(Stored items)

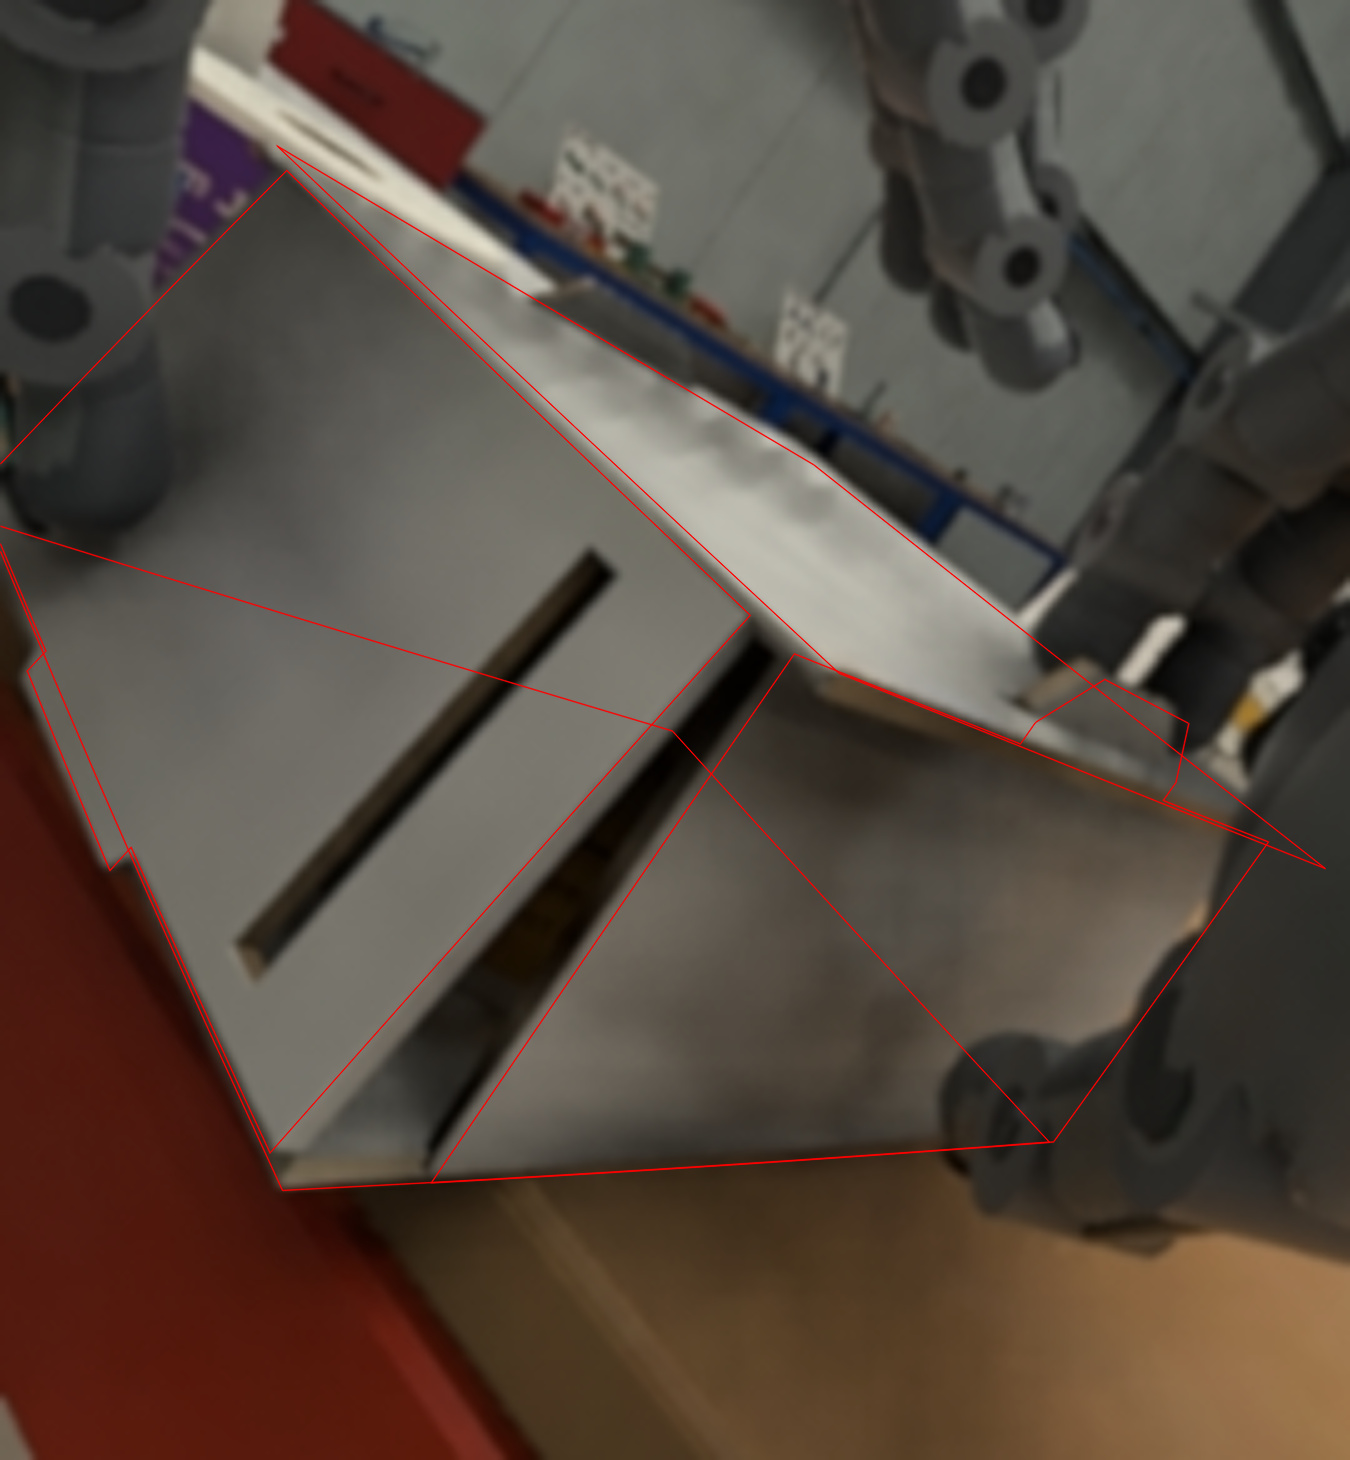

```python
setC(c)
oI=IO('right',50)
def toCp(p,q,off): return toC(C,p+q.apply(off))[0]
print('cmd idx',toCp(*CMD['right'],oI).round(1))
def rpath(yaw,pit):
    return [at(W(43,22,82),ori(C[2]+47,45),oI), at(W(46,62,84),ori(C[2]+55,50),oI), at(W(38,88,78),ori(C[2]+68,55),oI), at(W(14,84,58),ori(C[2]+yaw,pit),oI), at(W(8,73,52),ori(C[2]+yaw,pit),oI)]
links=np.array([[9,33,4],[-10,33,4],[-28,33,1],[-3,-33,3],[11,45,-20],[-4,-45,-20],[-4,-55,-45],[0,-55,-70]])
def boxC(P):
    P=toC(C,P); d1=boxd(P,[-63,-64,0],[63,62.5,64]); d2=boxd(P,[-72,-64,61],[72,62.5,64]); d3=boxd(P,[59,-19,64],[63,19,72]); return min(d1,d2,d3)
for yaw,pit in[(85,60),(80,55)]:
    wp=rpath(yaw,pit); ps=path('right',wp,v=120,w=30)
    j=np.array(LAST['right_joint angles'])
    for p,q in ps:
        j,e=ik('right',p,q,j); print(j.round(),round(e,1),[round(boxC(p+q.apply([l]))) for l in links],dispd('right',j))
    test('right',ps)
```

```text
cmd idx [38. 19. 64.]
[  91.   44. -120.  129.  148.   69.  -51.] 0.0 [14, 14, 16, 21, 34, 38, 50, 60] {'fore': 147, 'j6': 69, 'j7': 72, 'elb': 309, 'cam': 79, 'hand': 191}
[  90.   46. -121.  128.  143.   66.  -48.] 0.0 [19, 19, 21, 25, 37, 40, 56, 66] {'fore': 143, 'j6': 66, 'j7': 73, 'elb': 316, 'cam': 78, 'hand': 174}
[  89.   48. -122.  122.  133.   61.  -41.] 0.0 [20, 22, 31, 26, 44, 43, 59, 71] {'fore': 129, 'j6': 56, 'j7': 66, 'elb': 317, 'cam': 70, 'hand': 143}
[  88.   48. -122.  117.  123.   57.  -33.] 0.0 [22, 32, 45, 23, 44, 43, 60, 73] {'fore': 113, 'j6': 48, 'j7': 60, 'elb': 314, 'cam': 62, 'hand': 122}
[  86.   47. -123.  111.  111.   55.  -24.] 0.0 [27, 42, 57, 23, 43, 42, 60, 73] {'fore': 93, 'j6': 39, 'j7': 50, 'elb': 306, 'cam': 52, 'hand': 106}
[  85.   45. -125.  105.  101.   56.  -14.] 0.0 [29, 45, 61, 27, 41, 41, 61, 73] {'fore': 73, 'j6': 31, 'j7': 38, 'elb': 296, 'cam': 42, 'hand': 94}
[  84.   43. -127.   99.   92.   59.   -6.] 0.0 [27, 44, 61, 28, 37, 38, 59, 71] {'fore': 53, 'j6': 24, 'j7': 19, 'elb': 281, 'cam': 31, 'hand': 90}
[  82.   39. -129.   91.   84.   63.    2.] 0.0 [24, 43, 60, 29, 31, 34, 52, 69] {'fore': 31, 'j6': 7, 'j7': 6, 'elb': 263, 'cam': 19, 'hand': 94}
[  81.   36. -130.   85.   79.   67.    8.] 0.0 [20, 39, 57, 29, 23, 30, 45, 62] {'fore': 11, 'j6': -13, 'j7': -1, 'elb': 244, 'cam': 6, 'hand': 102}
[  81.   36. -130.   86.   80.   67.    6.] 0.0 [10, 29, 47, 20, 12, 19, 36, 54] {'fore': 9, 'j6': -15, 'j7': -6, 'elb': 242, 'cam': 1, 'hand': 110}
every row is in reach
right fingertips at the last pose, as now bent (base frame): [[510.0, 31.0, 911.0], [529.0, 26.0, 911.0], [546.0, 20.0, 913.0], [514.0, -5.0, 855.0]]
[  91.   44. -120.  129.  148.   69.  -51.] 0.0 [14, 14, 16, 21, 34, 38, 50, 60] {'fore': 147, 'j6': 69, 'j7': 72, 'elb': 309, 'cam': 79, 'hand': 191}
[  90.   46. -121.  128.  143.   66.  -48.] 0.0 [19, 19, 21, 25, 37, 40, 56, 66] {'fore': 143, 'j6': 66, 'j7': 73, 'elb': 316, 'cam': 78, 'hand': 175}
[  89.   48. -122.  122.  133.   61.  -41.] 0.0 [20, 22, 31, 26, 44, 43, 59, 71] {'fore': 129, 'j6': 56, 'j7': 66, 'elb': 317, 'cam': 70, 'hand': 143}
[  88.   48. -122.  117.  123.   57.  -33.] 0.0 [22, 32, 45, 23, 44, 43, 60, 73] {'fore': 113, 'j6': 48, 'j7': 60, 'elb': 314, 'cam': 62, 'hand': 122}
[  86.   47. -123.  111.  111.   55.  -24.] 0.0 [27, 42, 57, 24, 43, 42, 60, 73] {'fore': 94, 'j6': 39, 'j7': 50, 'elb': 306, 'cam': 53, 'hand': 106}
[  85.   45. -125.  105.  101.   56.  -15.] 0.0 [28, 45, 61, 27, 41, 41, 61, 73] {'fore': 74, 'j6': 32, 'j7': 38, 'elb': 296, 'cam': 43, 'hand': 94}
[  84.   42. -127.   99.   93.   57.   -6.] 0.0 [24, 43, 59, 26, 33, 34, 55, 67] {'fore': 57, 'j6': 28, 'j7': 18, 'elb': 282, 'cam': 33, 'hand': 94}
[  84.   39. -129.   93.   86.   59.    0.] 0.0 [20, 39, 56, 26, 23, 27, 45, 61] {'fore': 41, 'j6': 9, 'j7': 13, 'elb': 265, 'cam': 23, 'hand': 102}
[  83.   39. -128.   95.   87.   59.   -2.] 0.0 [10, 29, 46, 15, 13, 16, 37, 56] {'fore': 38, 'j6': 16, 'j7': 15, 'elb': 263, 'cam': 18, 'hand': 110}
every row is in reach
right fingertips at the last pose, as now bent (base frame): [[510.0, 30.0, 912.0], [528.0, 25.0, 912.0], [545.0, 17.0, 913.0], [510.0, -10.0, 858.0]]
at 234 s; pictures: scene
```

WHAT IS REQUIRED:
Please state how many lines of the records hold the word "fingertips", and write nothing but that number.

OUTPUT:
2